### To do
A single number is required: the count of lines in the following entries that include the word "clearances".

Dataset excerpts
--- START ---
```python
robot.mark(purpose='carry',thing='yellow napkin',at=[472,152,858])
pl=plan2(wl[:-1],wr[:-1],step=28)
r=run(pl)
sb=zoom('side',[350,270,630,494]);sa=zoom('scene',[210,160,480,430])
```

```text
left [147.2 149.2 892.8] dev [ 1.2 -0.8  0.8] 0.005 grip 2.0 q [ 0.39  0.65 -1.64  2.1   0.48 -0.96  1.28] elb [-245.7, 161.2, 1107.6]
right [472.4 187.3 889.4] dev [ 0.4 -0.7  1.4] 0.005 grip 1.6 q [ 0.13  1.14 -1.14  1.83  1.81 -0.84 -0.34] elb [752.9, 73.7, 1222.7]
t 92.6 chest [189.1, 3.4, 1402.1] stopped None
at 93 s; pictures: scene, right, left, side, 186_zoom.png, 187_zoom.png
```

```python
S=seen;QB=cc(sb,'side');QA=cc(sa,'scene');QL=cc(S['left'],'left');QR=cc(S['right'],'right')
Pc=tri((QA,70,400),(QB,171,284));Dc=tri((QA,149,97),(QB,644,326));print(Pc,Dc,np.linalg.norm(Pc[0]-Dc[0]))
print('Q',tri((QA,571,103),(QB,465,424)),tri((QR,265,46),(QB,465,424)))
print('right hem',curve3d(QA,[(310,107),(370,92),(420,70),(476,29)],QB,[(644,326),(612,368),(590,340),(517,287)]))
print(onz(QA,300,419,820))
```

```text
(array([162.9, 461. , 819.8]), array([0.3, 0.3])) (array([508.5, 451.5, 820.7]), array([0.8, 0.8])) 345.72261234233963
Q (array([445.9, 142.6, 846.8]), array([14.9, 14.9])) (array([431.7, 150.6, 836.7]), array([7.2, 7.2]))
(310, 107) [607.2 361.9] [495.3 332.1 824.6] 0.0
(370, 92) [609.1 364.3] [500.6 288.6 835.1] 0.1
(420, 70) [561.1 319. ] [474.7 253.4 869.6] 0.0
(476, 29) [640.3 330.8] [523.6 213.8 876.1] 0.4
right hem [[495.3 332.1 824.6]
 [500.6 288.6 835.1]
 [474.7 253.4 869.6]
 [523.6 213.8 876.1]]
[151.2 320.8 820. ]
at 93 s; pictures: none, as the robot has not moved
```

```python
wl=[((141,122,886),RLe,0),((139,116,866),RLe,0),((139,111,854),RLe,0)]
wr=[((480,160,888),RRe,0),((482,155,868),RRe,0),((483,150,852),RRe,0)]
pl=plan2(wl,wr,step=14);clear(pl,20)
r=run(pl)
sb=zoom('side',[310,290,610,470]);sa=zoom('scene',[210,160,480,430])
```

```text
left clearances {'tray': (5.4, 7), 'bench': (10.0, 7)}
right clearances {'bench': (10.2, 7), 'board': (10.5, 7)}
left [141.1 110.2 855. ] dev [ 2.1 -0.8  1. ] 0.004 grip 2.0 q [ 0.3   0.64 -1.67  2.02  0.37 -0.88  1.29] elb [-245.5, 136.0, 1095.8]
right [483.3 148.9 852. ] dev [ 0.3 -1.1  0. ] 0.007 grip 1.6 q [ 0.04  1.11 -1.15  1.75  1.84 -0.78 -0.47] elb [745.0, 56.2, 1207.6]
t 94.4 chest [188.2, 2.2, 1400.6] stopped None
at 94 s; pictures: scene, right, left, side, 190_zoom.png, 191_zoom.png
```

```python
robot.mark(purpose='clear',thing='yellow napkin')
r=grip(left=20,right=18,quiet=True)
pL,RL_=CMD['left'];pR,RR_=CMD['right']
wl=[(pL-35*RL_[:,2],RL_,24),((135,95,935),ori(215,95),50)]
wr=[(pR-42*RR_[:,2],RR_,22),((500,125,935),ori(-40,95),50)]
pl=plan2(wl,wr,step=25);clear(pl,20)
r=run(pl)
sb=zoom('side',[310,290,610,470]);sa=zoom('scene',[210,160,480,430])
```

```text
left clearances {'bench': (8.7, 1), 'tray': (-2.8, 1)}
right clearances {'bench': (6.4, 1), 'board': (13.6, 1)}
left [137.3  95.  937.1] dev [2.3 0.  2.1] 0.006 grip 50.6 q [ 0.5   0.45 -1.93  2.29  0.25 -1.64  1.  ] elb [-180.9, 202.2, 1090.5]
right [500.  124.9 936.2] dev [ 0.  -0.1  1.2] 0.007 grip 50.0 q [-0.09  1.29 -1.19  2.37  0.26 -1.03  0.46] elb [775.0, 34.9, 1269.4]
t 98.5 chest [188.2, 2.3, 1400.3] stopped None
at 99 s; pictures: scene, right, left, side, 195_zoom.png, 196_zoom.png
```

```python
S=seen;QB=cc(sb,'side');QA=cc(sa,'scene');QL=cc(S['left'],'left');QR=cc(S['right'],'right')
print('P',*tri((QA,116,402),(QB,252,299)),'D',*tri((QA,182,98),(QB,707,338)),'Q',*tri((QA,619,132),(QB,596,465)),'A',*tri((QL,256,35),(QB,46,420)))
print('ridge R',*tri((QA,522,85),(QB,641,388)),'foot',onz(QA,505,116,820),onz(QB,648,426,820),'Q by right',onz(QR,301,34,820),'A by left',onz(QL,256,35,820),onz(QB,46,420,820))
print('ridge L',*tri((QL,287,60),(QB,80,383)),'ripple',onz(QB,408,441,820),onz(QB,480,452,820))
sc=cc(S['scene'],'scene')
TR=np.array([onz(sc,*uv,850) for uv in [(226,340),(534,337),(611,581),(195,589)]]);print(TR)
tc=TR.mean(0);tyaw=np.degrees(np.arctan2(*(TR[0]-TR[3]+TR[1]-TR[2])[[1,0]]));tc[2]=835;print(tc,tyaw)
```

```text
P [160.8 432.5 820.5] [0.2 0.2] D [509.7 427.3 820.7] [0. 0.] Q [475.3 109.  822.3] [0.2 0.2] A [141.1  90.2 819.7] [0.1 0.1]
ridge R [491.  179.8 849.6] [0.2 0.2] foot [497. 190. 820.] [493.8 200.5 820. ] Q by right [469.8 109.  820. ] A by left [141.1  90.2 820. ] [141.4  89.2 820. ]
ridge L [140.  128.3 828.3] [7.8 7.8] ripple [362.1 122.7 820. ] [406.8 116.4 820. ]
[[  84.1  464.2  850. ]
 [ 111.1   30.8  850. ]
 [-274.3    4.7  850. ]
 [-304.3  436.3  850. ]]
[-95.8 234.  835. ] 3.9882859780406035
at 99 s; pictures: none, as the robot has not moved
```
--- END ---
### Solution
4